Existe en el caso del territorio y la población donde se encuentra el proyecto minero Las Bambas un desafío de comprensión y entendimiento del país, de su diversidad, del papel de los actores, de la institucionalidad y la política en los procesos de desarrollo. Como se ha visto en reportajes e informes, las cifras de pobreza, los bajos niveles de empleo, de producción y precariedad son una realidad palpitante en una zona que aparece en el discurso oficial por el potencial de beneficios que deberían generar la explotación de sus recursos.

La promesa de desarrollo desde el discurso oficial desde el Estado y desde el sector empresarial habla de destrabar las inversiones, cotizar en el mercado internacional, ampliar las inversiones y expandir los proyectos en la zona.
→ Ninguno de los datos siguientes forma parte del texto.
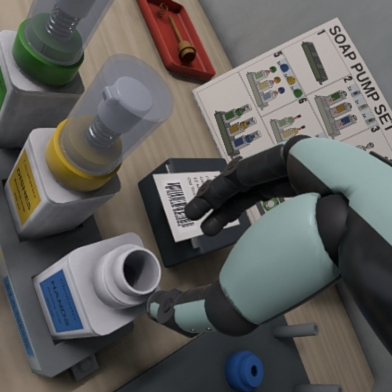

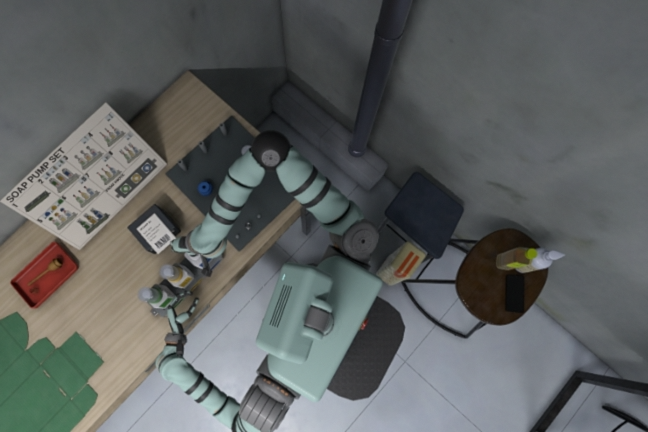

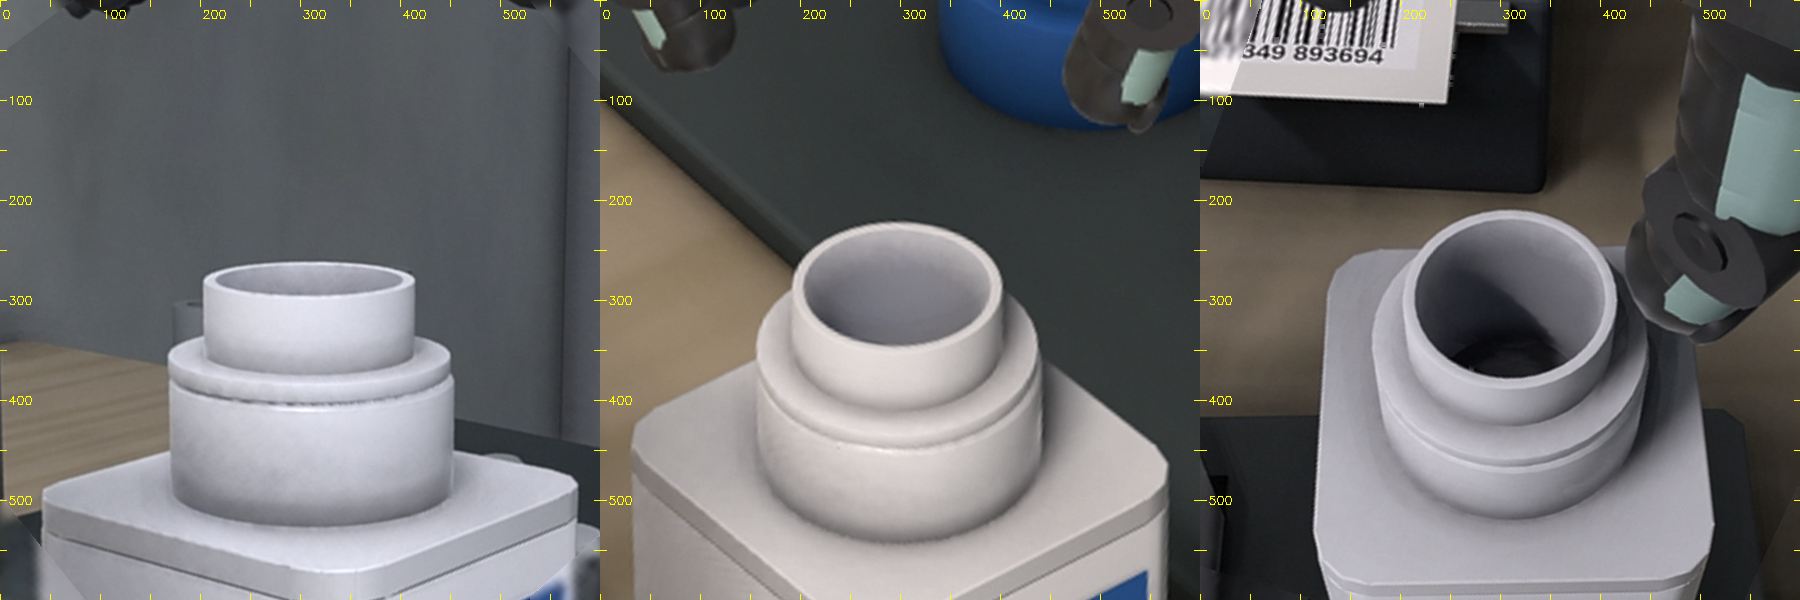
Pero desde el discurso no oficial de la población hay otros temas en juego: sus derechos, el medioambiente, la falta de institucionalidad y las diferencias que afectan a los miembros de sus comunidades. Es necesario que estas diversas perspectivas dialoguen en igualdad de condiciones. Una imagen que ha predominado en los últimos meses es, por un lado la ineficiencia del Estado y el incumplimiento de sus compromisos; y por el otro, la respuesta de inconformidad de los actores con los arreglos propuestos por pagos de derecho de paso y servidumbre, o de renegociación de condiciones de aceptación de la empresa que aparecen como presión y chantaje. Eso lo hemos visto en la última negociación del Ejecutivo representado por el vicepresidente y ministro de Transportes y Comunicaciones Martín Vizcarra, quien tuvo como respuesta una contrapropuesta de parte del alcalde de la provincia de Cotabambas Odilón Huanaco. Una vez más es necesario preguntarse cuáles son las constantes que aparecen en los conflictos.
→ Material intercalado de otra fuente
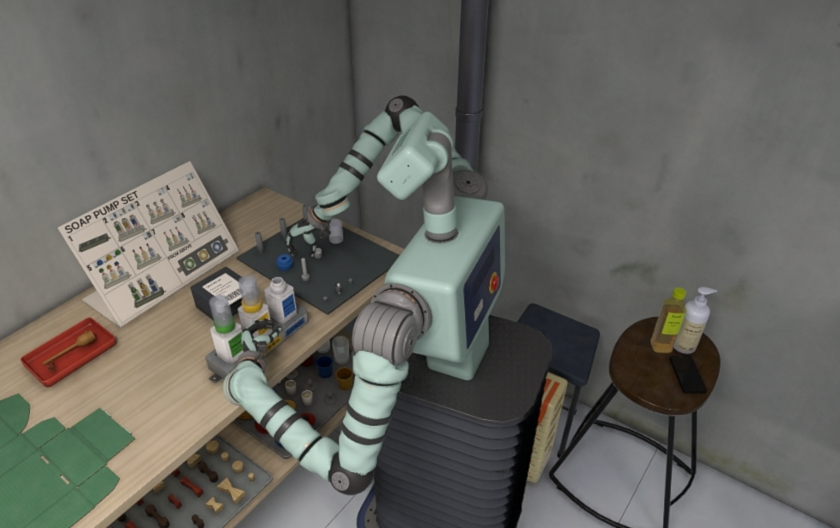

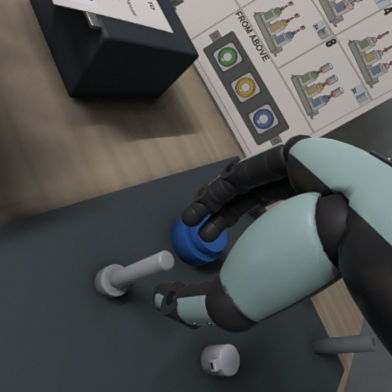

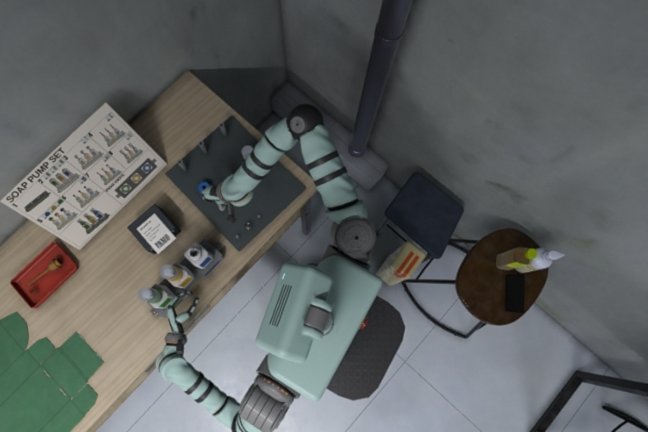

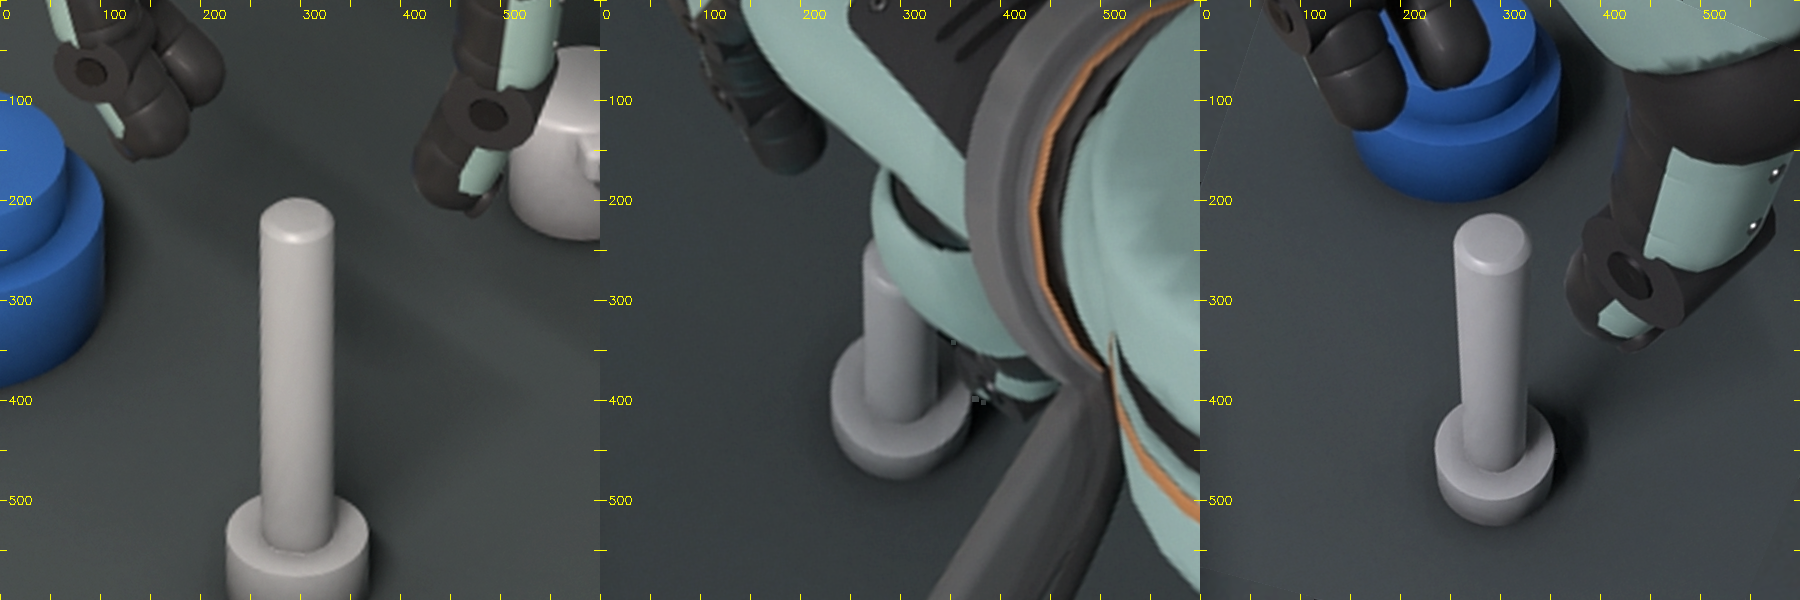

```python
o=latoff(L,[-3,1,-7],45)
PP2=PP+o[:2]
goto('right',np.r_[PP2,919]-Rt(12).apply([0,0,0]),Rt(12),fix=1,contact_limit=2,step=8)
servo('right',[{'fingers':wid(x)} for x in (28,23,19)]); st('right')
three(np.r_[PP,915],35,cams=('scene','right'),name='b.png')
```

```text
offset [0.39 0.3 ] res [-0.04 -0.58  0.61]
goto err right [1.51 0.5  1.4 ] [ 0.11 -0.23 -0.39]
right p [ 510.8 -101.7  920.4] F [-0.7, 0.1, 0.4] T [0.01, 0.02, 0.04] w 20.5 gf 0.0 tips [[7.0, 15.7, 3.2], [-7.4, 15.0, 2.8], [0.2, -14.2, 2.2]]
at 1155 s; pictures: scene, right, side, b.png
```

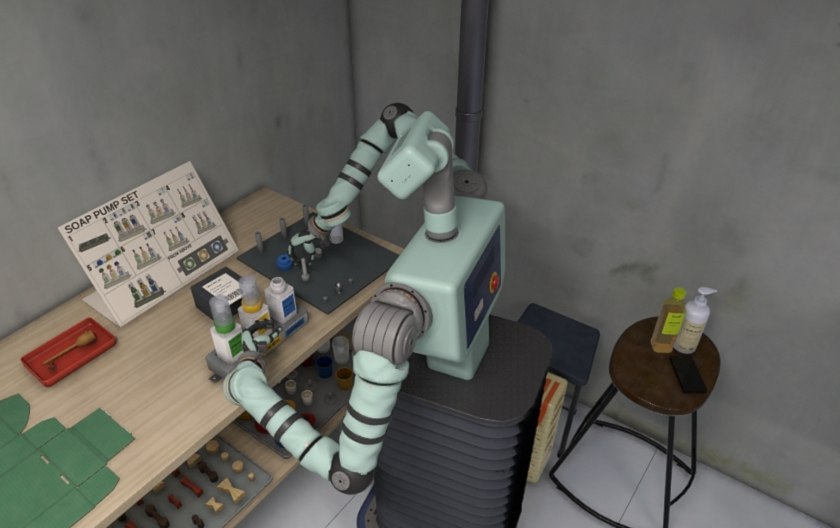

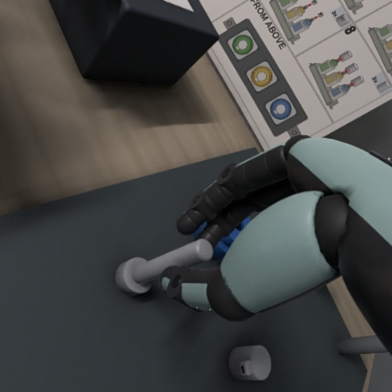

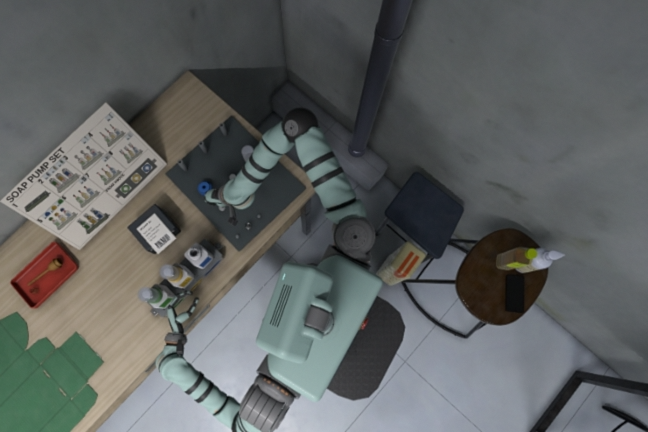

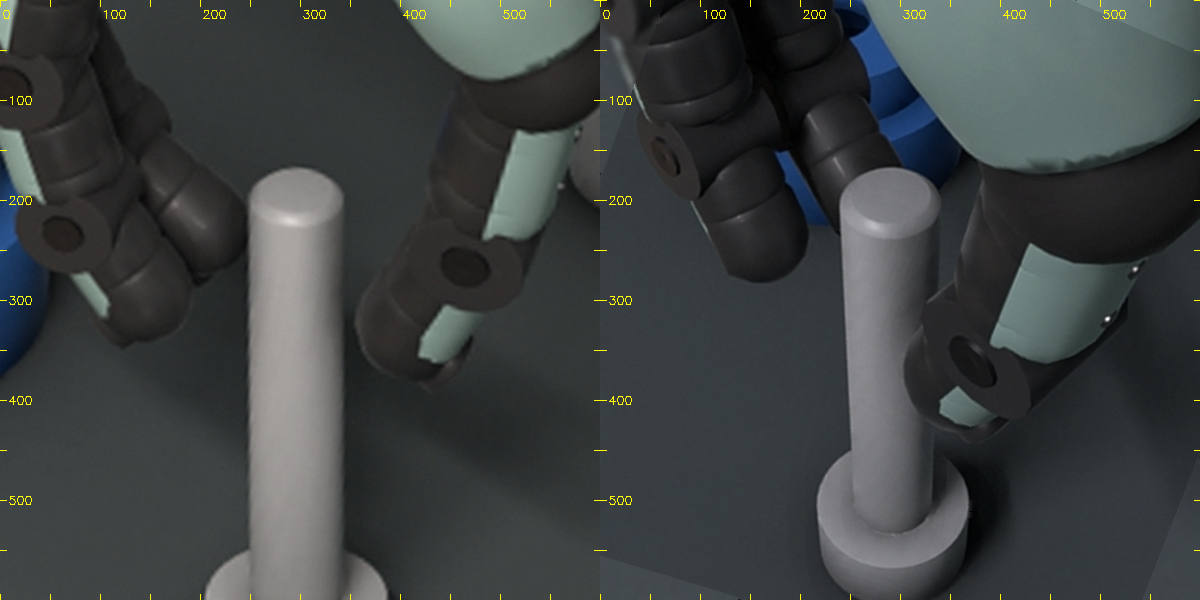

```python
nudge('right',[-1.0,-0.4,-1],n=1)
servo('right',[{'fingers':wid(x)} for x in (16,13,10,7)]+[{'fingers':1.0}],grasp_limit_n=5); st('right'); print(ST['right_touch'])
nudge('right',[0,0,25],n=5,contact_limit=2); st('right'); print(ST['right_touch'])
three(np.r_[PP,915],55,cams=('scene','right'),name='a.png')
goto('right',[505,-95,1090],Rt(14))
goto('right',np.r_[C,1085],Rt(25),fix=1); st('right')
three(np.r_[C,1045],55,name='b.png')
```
Recordemos que hay un proceso en curso con una propuesta del vicepresidente y ministro Vizcarra que se busca plasmar en un Plan de Desarrollo para Cotabambas. Este ha sido un gran esfuerzo de mediar en un conflicto que se originó por la falta de información por las modificaciones del EIA y otros impactos ambientales que tuvo como trágico saldo a un muerto, Quintino Cereceda, y varios heridos. En los aspectos técnicos el Plan de Desarrollo elaborado tiene un énfasis en promover los servicios básicos de agua y saneamiento, la infraestructura básica (vías de acceso, puentes y carreteras) y aspectos sociales para mejorar la salud, la educación y la producción local. Los temas ambientales desaparecen, la presencia de la empresa sólo destaca a la hora de señalar el aporte presupuestal, aunque se pidió un plazo para que la empresa replanteara el EIA. Sin embargo, el fortalecimiento de la institucionalidad queda para el largo plazo. En conclusión, se desarticula la presencia e impactos del proyecto con el territorio, dejando de lado aspectos como la provisión de agua y acceso a los recursos naturales, entre otras prioridades del proyecto de desarrollo local.
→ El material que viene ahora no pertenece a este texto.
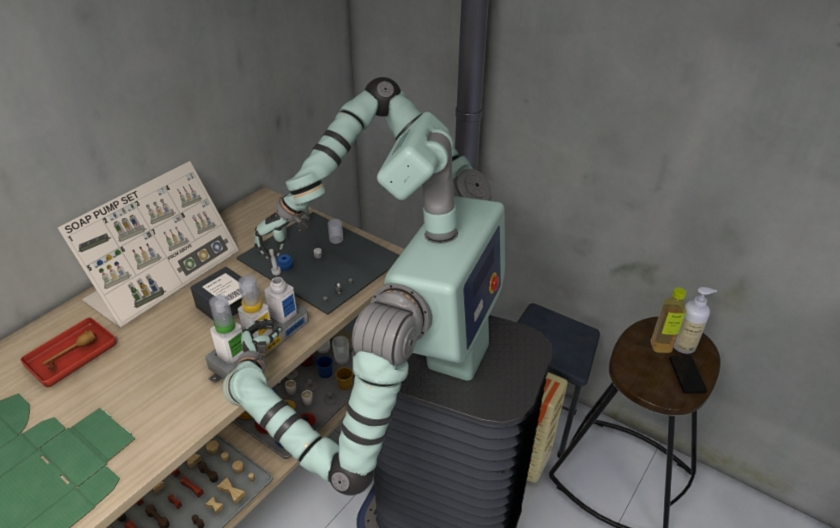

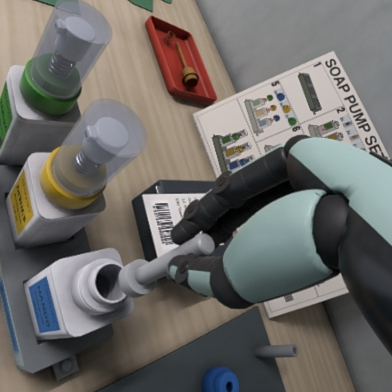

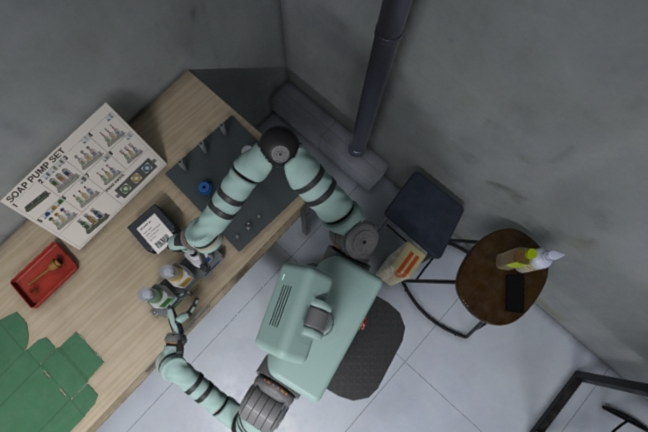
La contrapropuesta, por su parte, prioriza 80 pedidos, en su mayoría proyectos educativos, sólo algunos referidos al medio ambiente. Pide al Estado autonomía y a la empresa fundamentalmente un aporte social equivalente al 50% de todas sus ganancias. Posición a la que no se suman líderes, como Rodolfo Abarca, presidente del Frente de Defensa de la provincia de Cotabambas, por no priorizar el tema ambiental. Con esa fragmentación de posiciones de líderes y voceros de organizaciones y comunidades frente a la del alcalde y aliados se muestra una agenda oculta que es la de estas autoridades, algunos presidentes y miembros de las comunidades. Finalmente, aparece el tema de los derechos humanos y el retiro de las denuncias de los líderes procesados que generan inestabilidad, incertidumbre y malestar como una constante.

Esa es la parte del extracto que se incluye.